Abstract 134: Increased Ca2+ Influx Through Cav1.2 in Vascular Smooth Muscle Cells Causes Hypertension Due to Impairment of Acetylcholine-dependent Vascular Relaxation

Abstract

Calcium channel plays an important role in smooth muscle contraction and relaxation and L-type calcium channel (Cav1.2) antagonist is widely used for treating hypertension. However, whether increasing Ca2+ influx into smooth muscle cells results in hypertension (through increasing smooth muscle cell contractility) or hypotension (through activating BKCa channels) is unclear. Aiming to answer this question, we established a transgenic (TG) mouse model with smooth muscle cell specific (SM22-α promoter driven) overexpression of a splicing variant of Cavβ2 subunit, Cavβ2a, tagged with GFP. Methods and Results: Immunostaining showed that Cavβ2a-GFP expressed in smooth muscle cells specifically and L-type Ca2+ current in smooth muscle cells from the 4 th branch of mesenteric arteries of transgenic mice was significantly increased (5.1±0.7pA/pF in TG, n=12 vs. 2.2±0.5pA/pF in control, n=10). Telemetric blood pressure measurement showed that 24h-averaged systolic pressure was significantly increased (135.2±9.8mmHg, n=25) compared to that of that of control c57bl/6 mice (110.2±7.8mmHg, n=16).
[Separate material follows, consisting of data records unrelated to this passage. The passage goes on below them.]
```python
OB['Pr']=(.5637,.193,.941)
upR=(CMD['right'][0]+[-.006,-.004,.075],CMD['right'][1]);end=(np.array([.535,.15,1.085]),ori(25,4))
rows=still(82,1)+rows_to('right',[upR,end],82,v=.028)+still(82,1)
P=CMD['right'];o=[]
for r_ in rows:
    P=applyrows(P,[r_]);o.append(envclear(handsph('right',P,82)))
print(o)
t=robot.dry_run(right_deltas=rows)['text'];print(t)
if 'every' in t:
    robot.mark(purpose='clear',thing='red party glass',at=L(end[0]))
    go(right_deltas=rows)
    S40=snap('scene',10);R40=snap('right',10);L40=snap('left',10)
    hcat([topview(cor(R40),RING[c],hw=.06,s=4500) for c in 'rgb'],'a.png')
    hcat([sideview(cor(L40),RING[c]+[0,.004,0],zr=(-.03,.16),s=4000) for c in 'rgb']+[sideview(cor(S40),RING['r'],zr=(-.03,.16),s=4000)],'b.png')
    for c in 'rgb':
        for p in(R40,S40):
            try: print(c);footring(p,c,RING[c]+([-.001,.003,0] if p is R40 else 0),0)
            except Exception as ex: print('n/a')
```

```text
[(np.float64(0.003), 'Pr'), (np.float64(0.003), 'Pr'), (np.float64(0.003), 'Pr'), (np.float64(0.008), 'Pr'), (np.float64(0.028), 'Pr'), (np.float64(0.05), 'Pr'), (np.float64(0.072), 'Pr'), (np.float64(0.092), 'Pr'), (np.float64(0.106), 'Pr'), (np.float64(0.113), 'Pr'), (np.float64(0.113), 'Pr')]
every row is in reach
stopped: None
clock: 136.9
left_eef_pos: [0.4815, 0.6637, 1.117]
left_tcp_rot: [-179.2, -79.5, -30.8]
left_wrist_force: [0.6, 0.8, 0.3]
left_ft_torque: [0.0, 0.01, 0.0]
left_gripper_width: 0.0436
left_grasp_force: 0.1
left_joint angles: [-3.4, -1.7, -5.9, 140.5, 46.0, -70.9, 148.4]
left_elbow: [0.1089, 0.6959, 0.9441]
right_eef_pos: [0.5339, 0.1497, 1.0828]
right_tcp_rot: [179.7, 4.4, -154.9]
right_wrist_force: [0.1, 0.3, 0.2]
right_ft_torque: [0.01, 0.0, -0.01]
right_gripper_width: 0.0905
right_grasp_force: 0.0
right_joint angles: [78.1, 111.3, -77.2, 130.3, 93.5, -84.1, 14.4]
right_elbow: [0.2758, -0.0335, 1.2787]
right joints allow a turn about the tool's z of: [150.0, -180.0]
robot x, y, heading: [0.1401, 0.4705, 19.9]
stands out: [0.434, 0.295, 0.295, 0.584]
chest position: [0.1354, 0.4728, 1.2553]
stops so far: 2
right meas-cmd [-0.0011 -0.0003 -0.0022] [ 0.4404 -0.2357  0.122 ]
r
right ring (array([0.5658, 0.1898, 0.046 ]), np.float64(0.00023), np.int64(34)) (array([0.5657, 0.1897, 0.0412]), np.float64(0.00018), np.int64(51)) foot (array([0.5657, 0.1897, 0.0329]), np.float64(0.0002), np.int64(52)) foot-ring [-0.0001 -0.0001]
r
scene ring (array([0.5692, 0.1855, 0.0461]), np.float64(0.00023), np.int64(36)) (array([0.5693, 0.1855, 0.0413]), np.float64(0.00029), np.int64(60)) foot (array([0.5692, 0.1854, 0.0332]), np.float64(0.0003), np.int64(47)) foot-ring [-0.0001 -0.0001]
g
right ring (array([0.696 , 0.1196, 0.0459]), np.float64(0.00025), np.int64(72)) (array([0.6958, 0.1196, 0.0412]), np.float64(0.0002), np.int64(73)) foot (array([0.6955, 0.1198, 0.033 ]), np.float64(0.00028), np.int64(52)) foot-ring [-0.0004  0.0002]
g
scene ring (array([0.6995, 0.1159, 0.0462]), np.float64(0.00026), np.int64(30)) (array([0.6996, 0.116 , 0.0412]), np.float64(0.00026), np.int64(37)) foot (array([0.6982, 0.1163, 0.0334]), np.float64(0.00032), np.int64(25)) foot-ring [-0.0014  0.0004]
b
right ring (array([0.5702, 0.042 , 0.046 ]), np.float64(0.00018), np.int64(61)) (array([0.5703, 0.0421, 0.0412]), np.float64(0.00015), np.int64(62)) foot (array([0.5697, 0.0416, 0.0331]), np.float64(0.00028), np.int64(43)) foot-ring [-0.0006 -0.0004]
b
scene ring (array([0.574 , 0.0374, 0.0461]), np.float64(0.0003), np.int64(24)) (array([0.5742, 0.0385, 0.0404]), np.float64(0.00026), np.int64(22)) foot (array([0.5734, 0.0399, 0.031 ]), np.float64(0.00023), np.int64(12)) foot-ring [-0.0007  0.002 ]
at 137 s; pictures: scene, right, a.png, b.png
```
The diastolic pressure was also significantly elevated in TG mice than in control mice. Maximum contractility of the 4 th branch mesenteric arteries measured with 40mM KCl was not different between control and TG groups. Sodium nitroprusside relaxed the phenylephrine-precontracted mesenteric artery in the same dose-dependent manner However, acetylcholine induced mesenteric artery relaxation was signficantly impaired in TG mesenteric arteries. Conclusions: Increasing Ca2+ influx through the L-type Ca2+ channel in smooth muscle cells causing hypertension via impairment of acetylcholine-dependent relaxation.